Pink walls, One Direction posters and a life-size Zayn cardboard cutout scattered around her room. Her room reflects a typical teenage girl, but she was anything but that. Her speaker and headphones sit near her computer as band shirts lay in her drawers. Tuning out the rest of the noise around her. Instead of planning for prom, she was planning for something bigger.

“I want to change the music industry for the better,” she said. “I want to be part of that change.”

Victoria Hamersky, 17, of South Philadelphia, started her first foundation for children with rare diseases. She was diagnosed with Ehlers Danlos Syndrome at 8 years old, which affects her genetic connective tissues and muscles.

“I was sick and tired of pitying myself,” Hamersky said. “And I was tired of no one knowing what was going on.”

Her foundation, “Rare Reality,” helps her and thousands of other children battle against the unanswered questions they and medical professionals search for. Hamersky’s goal is to make people aware of as many rare conditions as possible through her Rare Reality Festival.

The idea to start her foundation surfaced about a year ago, bringing her two passions music and concerts together.

“I want the main event to be everything I’ve ever dreamed of,” she said. “ I have to rely on other people and I have to trust that they’re going to support this 100 percent.”
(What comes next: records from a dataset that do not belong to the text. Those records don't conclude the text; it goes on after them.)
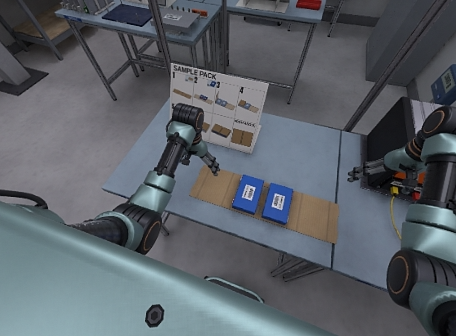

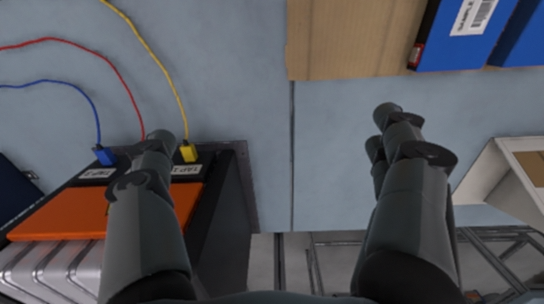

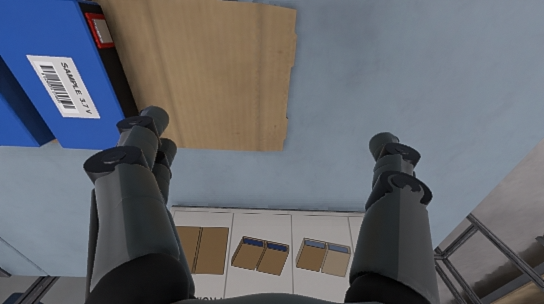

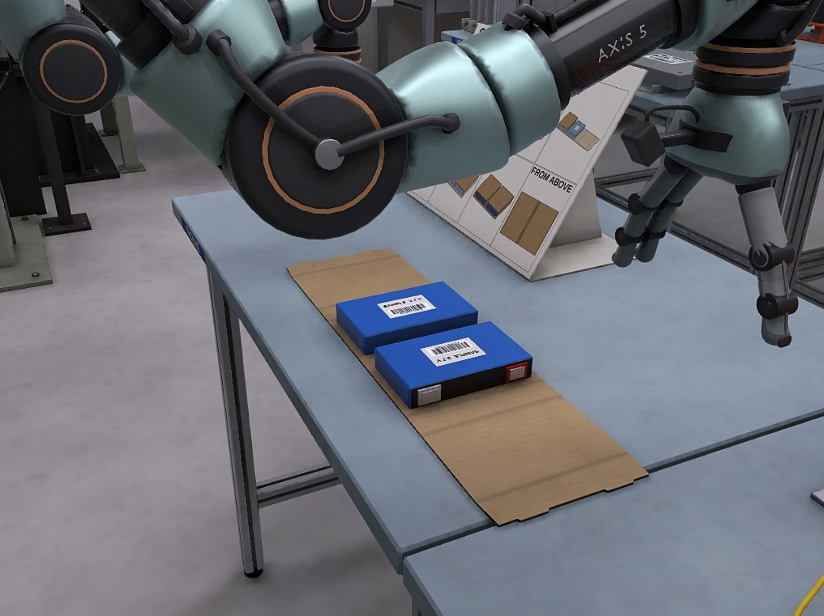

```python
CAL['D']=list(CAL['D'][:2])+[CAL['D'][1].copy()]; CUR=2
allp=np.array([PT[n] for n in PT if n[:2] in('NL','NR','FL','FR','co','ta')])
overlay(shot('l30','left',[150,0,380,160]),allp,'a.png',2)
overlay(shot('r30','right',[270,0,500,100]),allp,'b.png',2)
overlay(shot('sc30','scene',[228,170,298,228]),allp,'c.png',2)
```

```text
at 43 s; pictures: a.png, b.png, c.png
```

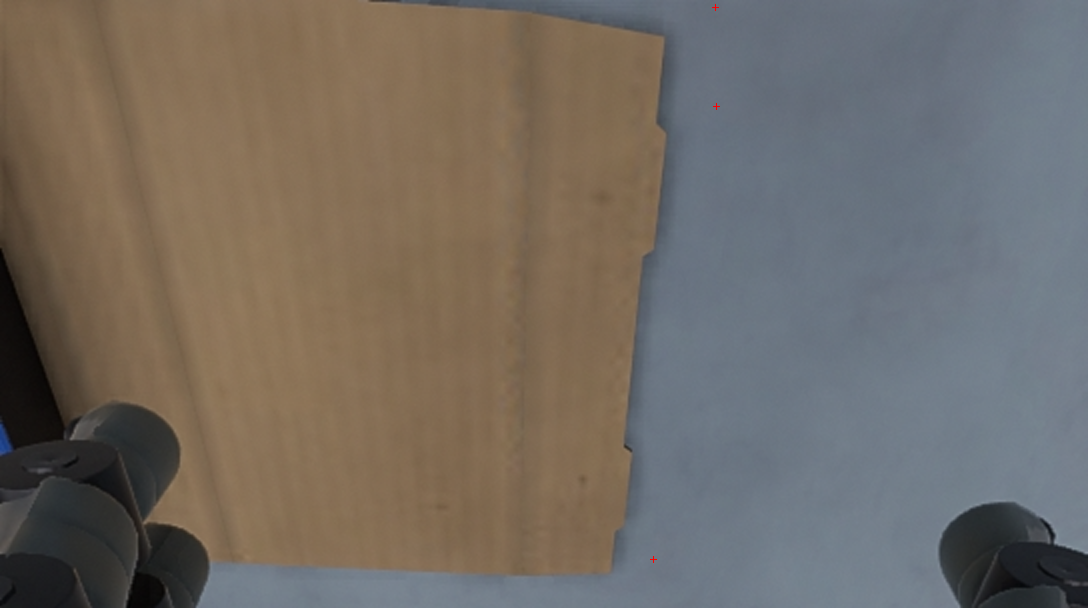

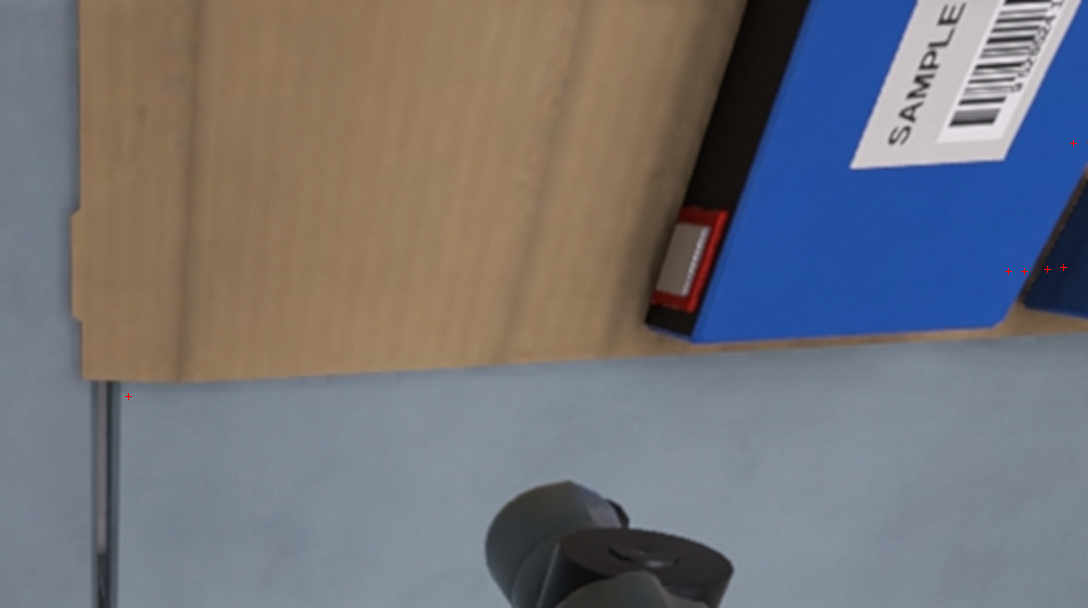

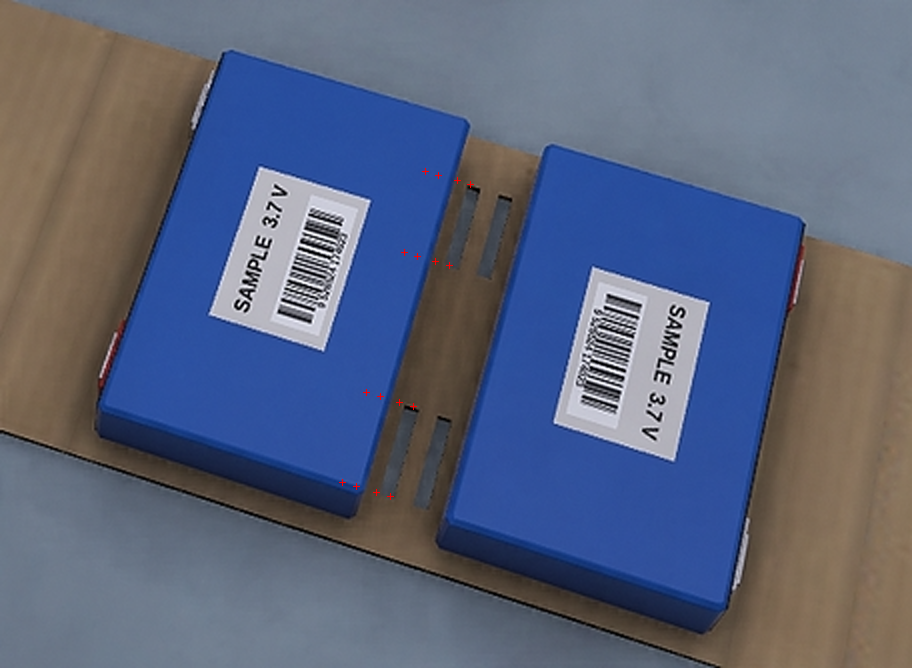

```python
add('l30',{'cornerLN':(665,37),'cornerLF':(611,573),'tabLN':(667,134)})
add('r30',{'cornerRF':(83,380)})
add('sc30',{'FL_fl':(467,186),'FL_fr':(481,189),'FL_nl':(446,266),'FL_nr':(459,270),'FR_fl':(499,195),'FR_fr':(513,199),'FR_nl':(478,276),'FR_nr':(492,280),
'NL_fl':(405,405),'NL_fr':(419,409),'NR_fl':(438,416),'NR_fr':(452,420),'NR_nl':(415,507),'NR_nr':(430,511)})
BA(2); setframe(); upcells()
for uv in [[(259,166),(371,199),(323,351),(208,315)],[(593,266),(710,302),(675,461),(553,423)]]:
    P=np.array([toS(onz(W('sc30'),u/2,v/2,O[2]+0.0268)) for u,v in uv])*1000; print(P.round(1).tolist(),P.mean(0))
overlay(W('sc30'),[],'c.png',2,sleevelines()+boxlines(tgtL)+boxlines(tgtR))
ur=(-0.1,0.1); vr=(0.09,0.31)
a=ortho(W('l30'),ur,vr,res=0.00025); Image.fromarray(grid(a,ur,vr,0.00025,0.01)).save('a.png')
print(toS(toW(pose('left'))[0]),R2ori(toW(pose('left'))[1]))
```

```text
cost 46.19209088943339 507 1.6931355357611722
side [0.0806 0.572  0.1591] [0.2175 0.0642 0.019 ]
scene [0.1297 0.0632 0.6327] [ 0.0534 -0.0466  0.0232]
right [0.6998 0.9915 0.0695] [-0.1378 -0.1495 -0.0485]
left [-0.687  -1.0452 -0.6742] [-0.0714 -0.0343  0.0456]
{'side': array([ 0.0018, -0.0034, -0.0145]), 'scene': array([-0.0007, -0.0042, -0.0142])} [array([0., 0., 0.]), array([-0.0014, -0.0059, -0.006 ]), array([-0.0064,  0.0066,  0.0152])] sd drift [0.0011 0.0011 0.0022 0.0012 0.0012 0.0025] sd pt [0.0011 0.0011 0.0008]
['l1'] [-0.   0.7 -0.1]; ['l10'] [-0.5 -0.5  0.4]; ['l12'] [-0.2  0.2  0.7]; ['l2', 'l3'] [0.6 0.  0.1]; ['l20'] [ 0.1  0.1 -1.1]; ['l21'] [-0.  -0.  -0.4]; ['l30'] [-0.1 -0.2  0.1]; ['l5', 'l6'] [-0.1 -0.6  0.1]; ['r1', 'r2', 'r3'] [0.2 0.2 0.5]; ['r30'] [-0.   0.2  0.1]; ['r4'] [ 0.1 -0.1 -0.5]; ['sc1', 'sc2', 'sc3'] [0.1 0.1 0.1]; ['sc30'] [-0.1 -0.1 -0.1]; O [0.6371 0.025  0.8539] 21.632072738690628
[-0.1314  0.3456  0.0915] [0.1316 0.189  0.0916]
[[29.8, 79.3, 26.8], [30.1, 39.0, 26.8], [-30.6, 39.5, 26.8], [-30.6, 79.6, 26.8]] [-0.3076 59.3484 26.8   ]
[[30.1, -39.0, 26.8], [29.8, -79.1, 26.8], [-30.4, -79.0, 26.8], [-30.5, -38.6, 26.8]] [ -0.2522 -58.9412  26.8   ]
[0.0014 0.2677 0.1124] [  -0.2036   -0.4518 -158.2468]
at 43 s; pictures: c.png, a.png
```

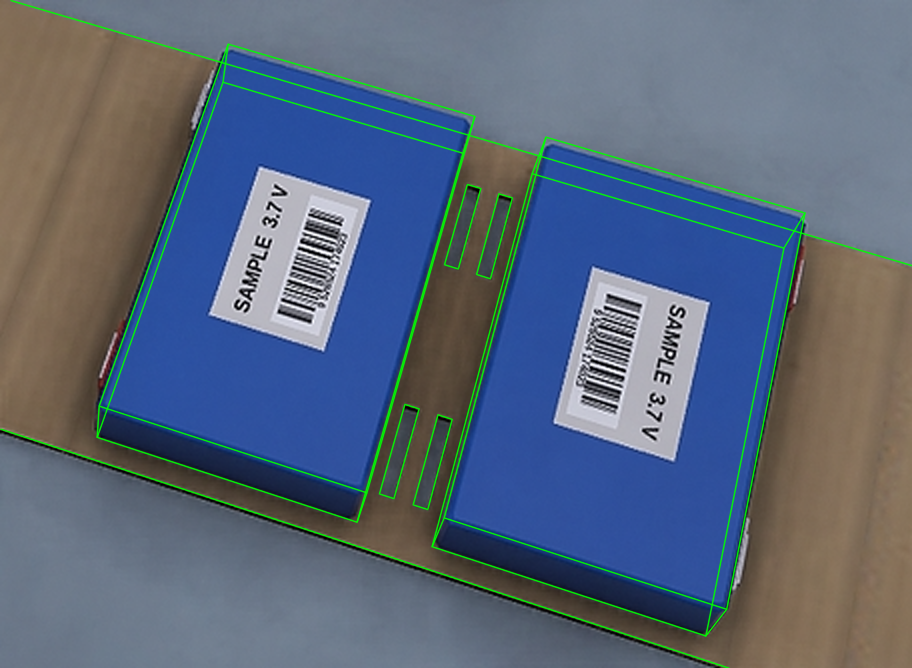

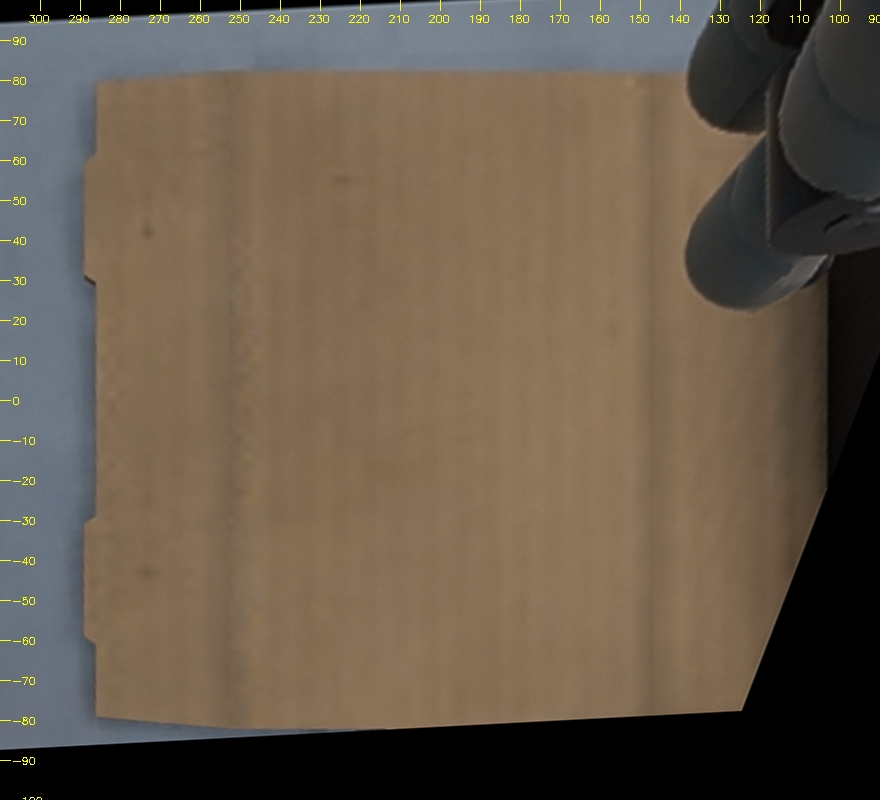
A few months after coming up with the idea, she received an endorsement from the Children’s Hospital of Philadelphia, or CHOP, which allows Hamersky and her team to use their name in all of their events.

The Children’s Hospital of Philadelphia, is one of the reasons Hamersky, started the foundation. Philadelphia has the largest departments in research for children with rare diseases.

“I want to be known for something else than just Victoria from South Philly,” she said.

Hamersky’s team, although small, plays a large role in helping her achieve her vision for the foundation.

Hamersky has programmed a pre-festival fundraiser at the beginning of next year, where $1000 of the proceeds will go to CHOP and the rest will go into the production of the main event being held in the summer of 2019.

But she hasn’t been doing this alone. With the help of Total Access, a database that gives her information about particular artists and their managers, Hamersky has been able to build a bridge between her foundation and the music industry.

“I understand it takes time to build a brand and to build what you want to happen,” she said.

Hamersky working closely with total access to manage upcoming events and updates, her team helps navigate any concern or issue dealing with the production of the main event.

Despite not being able to go a day without feeling pain, Hamersky still strives to work with her foundation as well as distract herself in any other way.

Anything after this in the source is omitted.